Ashmore appealed the denial, including all correspondence with the plan office and extensive medical documentation:
The excerpt above represents just a sample of the medical evidence presented by Ashmore. Additional records consisted of the results of multiple MRIs of his knees and spine, an Independent Neurological Evaluation, an MRI of the brain with DTI which revealed decreased white matter consistent with traumatic brain injury, an updated neuropsychological report, and sworn affidavits from his wife and a friend attesting to his decline, as well as a comprehensive rehabilitation evaluation.

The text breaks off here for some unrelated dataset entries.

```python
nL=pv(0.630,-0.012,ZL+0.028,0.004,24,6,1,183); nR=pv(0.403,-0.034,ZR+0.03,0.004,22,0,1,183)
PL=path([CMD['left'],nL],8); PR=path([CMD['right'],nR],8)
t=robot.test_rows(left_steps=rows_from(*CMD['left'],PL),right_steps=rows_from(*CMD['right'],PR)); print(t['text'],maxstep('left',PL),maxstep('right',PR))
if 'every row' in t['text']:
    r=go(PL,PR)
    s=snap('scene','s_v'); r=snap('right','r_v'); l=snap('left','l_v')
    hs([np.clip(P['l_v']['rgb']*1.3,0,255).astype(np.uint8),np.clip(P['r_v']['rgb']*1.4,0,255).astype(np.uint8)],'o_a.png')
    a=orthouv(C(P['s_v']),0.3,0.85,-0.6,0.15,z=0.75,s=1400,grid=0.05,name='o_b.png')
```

Again, he was denied on no basis outside his failure to cancel or attend the appointments that he was assured were being rescheduled and had in fact been cancelled by the Disability Board.
It appears that there is nothing Mr. Ashmore could have done to present a favorable case to the Disability Committee. As with many other decisions involving the NFL, discovery revealed that an apparently predetermined conclusion had already been reached.
Just to reiterate – Ashmore’s appointments were cancelled 5 days prior to the Committee meeting. The Committee meeting took place 4 days before the scheduled exams, and Ashmore was denied based on examinations that were (a) cancelled, and (b) in the future and not the past.
From the initial claim through denial and appeal, the Board acted with apparent bias against Ashmore, seemingly determined to deny his claim for total and permanent disability benefits.
Apparently not content to concede that accommodation was indeed reasonable, in a response brief, the NFL claimed that providing accommodations for “Players like Ashmore,” is “incompatible with the orderly and efficient administration of the Plan,” to which Mr. Ashmore’s attorney replied:
Finally, on June 15, 2018, Judge Kenneth Marra ruled in Ashmore’s favor.
In his opinion, Judge Marra wrote:
“It defies all reason and common sense to deny benefits to a player for a missed medical examination when neither party was under the impression that the examination would go forward as previously scheduled due to a pending accommodations request. The player’s request for medical-examination accommodations in this case was unresolved and the examination date had been cancelled.
Because no reasonable basis exists for the decision, the Court concludes that the Board’s denial of benefits to Plaintiff was arbitrary and capricious.”